I luoghi delle narrazioni non sono sempre topograficamente identificabili, ma lo spazio, quando esterno, è quello cittadino: marciapiede, mercato, negozio, fermata, ecc. Qui Kosztolányi capta un fatto o un oggetto, di quelli che raramente finiscono nella cronaca dei giornali. E che diventano subito altro dalla cronaca, poiché la realtà è più improbabile del realismo. Tanto che fatti o oggetti realmente esistiti possono apparire al lettore – specialmente cento anni dopo – come novella di pura finzione.4 In una rubrica del Pesti Hírlap Kosztolányi ha scritto che “La vita non è verosimile […] La vita è audace” […] „Lo scrittore che veramente crea, ci mette le cose davanti e scompare dietro di esse. Non spiega niente. È efficace in quanto ciò che egli opera è espressivo. Assomiglia alla natura creante. Che non cavilla o chiacchiera. Semplicemente è. Un torrente non ha note in margine. Né il bosco ha un attributo che lo abbellisce. Il narrante autentico mostra le superfici e la profondità della vita sotto di esse. Sa tutto, ma tace. Anche l’uomo più intelligente narra come un bambino inconsapevole. La magia della narrazione dimora proprio nell’antitesi, in un’abile temperanza".5 Il mendicante, un gatto, una stamberga, un pranzo sull’asfalto, una rotaia, una penna, un pupazzo di neve: l’ossessionante compassione per l’esistente di Kosztolányi suggerisce insospettati abissi, indica mete sconosciute, desta inattesi sorrisi. I micro-scritti non sono i prodromi o i figli dei romanzi di Kosztolányi, ne sono in vero la quintessenza. Nelle poche righe delle colonne del giornale la lingua è necessariamente netta, il ritmo calcolato, la concezione risoluta. Gli eccessi coloristici non intaccano l’etica per così dire ‘pura’ dell’osservatore-descrittore-narrante. La tendenza secessionista – accumulo di aggettivi, ridondanza, preziosa rarità di forme linguistiche – è una patina limitata a un breve periodo della prosa di Kosztolányi, che mai intacca la transizione di idee e immagini. Patina rimuovibile, con la dovuta cura, nella traduzione, che non è il restauro di un dipinto, di cui si cerca l’immagine fissata nel suo tempo.
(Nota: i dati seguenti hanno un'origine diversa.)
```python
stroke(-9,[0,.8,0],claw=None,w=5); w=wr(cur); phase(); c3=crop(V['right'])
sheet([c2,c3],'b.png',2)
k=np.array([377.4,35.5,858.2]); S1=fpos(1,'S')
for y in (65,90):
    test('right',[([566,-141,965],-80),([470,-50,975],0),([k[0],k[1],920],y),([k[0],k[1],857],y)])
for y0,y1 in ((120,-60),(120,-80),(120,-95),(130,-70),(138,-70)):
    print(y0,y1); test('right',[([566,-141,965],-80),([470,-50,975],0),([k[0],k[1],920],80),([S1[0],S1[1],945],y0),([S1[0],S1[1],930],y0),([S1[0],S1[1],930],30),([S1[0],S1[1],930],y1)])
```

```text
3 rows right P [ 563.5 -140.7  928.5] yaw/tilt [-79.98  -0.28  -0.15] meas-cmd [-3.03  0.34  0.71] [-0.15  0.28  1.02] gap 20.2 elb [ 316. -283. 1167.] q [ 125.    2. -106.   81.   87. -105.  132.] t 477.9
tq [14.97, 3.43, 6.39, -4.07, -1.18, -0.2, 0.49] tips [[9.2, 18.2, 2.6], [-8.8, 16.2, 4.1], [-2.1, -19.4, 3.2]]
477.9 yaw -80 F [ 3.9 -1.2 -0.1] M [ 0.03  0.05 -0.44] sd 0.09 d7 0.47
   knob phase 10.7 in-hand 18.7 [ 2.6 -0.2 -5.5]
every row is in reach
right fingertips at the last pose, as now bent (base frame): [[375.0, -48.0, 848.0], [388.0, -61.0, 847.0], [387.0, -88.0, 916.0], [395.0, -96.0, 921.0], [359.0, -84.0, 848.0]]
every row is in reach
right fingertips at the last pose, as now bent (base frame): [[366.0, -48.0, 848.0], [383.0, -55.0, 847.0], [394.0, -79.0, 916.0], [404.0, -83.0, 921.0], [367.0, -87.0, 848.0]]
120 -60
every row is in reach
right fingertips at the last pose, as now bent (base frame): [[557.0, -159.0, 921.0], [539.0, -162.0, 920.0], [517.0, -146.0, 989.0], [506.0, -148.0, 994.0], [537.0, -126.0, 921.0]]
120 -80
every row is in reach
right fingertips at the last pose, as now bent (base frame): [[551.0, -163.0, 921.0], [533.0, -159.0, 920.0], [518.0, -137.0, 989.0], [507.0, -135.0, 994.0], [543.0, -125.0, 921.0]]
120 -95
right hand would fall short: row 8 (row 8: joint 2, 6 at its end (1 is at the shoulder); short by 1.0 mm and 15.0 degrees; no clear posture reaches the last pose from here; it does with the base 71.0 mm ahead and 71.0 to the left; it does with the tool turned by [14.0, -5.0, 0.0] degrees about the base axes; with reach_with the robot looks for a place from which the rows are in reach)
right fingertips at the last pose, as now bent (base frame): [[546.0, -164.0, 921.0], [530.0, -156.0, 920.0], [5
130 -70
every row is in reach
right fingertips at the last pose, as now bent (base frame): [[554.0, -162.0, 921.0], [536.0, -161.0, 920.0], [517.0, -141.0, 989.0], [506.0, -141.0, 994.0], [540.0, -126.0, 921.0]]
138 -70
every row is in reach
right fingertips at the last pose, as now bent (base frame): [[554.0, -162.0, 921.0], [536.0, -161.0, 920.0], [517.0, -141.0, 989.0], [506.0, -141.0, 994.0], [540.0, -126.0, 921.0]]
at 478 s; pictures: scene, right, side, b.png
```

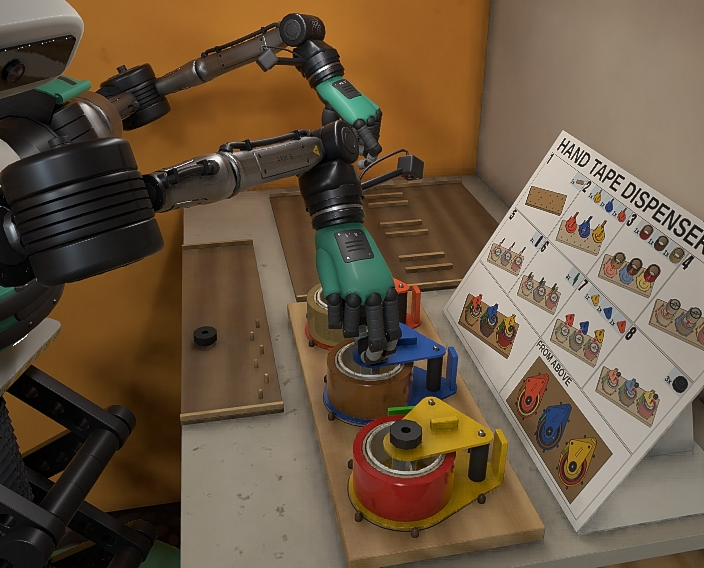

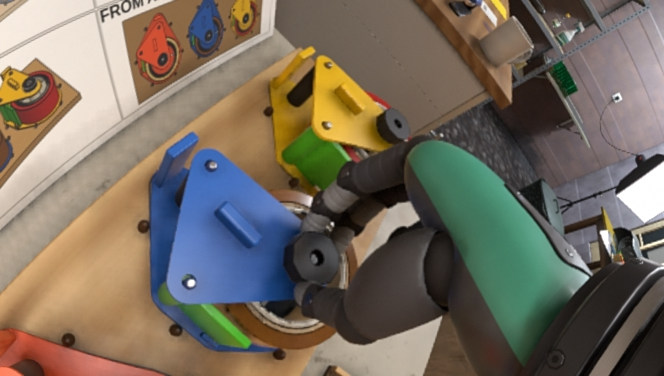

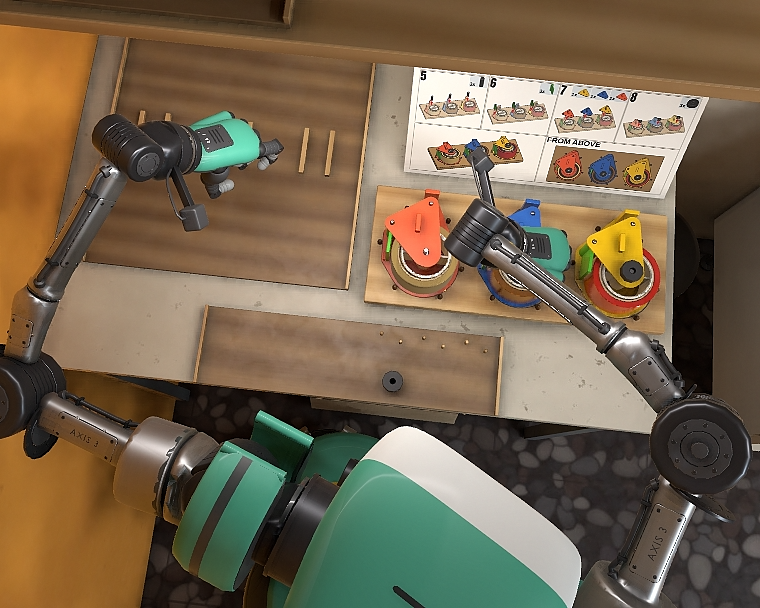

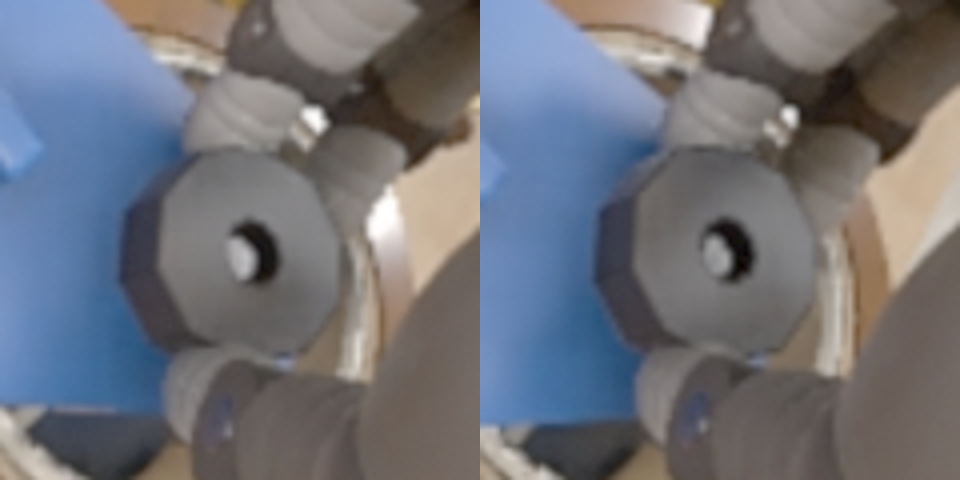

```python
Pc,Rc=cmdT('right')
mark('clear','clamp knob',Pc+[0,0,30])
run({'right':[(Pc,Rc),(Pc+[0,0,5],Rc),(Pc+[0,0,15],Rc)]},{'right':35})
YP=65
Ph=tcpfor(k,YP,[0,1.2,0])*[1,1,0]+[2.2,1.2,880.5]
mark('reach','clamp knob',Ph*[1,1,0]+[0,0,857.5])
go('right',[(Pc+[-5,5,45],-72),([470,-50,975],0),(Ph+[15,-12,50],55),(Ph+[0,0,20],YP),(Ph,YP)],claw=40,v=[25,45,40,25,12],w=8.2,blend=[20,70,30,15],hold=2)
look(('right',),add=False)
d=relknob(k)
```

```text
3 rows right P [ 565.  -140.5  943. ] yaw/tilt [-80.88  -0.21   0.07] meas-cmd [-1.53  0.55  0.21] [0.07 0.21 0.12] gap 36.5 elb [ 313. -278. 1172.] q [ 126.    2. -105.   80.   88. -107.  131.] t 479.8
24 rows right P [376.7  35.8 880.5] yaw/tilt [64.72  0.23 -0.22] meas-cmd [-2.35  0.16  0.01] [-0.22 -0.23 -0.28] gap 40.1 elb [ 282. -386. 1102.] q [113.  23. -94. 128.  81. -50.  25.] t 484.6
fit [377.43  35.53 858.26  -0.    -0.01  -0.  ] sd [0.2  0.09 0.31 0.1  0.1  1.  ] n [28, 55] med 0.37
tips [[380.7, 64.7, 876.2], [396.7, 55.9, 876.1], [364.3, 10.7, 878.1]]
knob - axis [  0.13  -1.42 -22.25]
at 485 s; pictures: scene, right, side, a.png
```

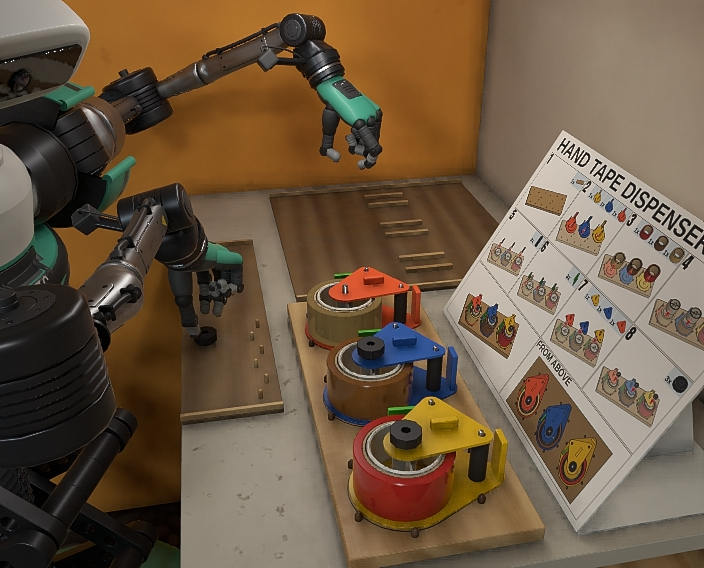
Gli scritti sono stati raccolti e pubblicati prima in una serie di volumi curati da Gyula Illyés, negli anni Trenta, poi in una seconda serie di volumi negli anni Settanta, a cura di Pál Réz. Solo recentemente si è cercato di fare ordine, identificando i luoghi originali di pubblicazione nel catalogo sopra ricordato. Non esiste ancora un’edizione critica. Un rilevante contributo nella diffusione di questi scritti è rappresentato da un’antologia a cura di Maurice Regnaut e Péter Ádám, in cui sono stati presentati e tradotti una cinquantina di pezzi.6 I cinque qui tradotti in italiano sono una prima offerta di un volume antologico in preparazione.7 Ringrazio Péter Ádám, che mi ha accompagnato fin qui e mi accompagna nell’opera di comprensione e di traduzione dei testi; e László Bengi per avermi aiutato a fare i primi passi nel mondo di Kosztolányi pubblicista.



Un mendicante rigoroso

Mendicanti per strada.

Uno ha dieci milioni, l’altro solo due milioni, il terzo non ha nemmeno un milione. L’uno è fiero di essere mendicante, l’altro si vergogna di essere mendicante. Però sono tutti mendicanti. Sono accomodanti, bonari, umili. Insomma, sono mendicanti.

Io invece mi ricordo di un mendicante che una volta, in tempo di pace, girava tra noi a testa alta, nelle nuvole di fumo dei caffè letterari. A confronto con l’umanità di oggi lo definirei un vero Catone, che merita di essere ritratto per essere salvato dall’oblio.

Lo riconoscevo facilmente, perché non era mai rasato. Ma non come un qualsiasi mortale. C’è chi ha la barba di due o di dieci giorni. Lui portava sempre una barba di cinque giorni: una barba di cinque giorni ieri e una barba di cinque giorni domani. Come gli riuscisse non lo so. È uno di quei misteri che destava il mio interesse nei suoi confronti.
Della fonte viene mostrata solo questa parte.